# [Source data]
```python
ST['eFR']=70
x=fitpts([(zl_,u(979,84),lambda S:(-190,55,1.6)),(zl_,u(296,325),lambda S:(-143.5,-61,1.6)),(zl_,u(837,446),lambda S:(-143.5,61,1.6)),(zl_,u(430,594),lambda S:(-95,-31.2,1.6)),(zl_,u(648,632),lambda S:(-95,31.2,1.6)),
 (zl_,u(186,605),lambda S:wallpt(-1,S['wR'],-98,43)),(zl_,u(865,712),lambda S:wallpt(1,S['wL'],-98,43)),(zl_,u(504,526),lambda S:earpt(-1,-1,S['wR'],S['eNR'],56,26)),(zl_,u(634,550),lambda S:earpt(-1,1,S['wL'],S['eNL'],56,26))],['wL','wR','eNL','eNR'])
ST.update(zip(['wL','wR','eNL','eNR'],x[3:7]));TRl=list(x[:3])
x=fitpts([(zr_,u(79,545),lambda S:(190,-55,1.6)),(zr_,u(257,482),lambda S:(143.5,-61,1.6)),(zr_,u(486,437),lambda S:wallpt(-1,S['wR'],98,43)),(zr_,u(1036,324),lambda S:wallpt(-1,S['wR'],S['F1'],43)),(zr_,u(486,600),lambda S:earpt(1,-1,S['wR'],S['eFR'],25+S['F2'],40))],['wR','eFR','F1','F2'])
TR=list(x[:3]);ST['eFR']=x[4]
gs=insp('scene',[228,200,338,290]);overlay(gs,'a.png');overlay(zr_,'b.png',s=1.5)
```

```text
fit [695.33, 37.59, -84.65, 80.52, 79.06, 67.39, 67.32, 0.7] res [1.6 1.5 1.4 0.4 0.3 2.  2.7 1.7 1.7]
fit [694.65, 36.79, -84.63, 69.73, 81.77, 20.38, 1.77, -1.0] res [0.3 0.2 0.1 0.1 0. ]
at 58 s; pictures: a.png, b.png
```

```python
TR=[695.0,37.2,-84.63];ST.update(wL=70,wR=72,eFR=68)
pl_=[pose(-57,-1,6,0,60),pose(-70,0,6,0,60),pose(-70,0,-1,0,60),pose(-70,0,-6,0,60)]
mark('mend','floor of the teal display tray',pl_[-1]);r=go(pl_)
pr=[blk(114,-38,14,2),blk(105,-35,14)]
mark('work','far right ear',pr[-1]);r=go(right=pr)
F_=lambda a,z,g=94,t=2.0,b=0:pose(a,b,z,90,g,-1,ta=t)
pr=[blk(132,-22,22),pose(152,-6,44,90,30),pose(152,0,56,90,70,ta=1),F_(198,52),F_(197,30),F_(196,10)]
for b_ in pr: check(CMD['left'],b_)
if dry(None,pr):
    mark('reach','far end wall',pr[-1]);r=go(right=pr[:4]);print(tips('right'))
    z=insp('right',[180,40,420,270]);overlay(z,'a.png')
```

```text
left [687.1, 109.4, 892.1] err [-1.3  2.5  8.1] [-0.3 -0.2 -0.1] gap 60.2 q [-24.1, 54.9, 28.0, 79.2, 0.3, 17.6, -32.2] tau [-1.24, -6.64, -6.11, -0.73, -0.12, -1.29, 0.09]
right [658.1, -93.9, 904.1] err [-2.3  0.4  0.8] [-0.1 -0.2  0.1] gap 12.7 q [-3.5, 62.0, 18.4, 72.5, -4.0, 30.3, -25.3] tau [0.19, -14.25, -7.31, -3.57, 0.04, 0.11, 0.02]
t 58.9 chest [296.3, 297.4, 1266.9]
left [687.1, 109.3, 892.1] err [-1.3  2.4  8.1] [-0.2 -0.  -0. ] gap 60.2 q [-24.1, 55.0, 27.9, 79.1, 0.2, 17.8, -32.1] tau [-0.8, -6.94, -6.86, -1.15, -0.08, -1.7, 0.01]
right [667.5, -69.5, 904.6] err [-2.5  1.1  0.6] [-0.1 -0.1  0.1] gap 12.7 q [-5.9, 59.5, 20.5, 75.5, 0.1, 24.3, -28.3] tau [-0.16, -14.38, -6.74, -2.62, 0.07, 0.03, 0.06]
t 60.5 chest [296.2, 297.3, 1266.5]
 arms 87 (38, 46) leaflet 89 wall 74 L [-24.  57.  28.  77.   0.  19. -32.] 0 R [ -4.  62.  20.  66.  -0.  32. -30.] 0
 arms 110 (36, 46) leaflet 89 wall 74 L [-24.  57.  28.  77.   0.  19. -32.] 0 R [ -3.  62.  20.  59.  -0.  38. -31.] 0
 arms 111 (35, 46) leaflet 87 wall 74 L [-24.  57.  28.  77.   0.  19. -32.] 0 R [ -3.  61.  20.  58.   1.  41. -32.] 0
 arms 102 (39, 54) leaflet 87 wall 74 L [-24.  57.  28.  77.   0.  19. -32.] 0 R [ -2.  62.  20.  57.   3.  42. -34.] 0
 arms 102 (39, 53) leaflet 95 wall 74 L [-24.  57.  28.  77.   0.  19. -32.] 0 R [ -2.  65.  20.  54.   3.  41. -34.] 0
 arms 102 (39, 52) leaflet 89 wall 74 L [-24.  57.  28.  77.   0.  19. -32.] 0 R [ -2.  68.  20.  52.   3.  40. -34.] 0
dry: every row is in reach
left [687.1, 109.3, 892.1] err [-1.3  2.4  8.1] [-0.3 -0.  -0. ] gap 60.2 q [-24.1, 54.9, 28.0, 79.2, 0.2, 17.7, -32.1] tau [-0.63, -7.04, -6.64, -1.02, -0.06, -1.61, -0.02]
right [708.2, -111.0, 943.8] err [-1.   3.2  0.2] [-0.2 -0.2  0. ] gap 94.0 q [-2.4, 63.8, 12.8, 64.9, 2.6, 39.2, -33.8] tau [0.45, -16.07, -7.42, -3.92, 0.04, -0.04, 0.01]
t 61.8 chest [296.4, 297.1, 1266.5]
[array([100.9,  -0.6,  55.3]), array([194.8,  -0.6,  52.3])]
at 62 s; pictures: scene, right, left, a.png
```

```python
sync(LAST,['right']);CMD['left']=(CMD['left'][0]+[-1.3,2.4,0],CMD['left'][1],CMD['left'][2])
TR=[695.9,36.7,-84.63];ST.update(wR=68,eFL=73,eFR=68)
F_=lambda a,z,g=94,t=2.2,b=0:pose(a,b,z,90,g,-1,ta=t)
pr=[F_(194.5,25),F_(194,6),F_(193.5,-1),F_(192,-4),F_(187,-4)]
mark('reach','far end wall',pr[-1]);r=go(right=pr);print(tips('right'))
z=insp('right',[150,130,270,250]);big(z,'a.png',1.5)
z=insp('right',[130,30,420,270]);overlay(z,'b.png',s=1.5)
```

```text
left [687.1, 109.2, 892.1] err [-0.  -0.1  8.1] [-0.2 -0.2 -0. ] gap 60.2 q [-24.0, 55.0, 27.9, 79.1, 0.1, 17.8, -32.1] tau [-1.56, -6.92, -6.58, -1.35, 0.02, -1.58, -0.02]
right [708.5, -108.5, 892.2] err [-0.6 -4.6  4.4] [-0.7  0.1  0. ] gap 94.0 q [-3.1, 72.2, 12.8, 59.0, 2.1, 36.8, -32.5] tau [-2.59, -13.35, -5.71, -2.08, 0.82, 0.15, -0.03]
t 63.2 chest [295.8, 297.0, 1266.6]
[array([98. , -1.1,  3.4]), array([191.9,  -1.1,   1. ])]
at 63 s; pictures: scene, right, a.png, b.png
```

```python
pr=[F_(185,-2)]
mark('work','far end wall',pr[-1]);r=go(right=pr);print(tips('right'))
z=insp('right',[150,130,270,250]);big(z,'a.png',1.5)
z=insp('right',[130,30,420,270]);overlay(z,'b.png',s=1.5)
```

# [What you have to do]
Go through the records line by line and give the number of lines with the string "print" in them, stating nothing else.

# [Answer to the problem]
3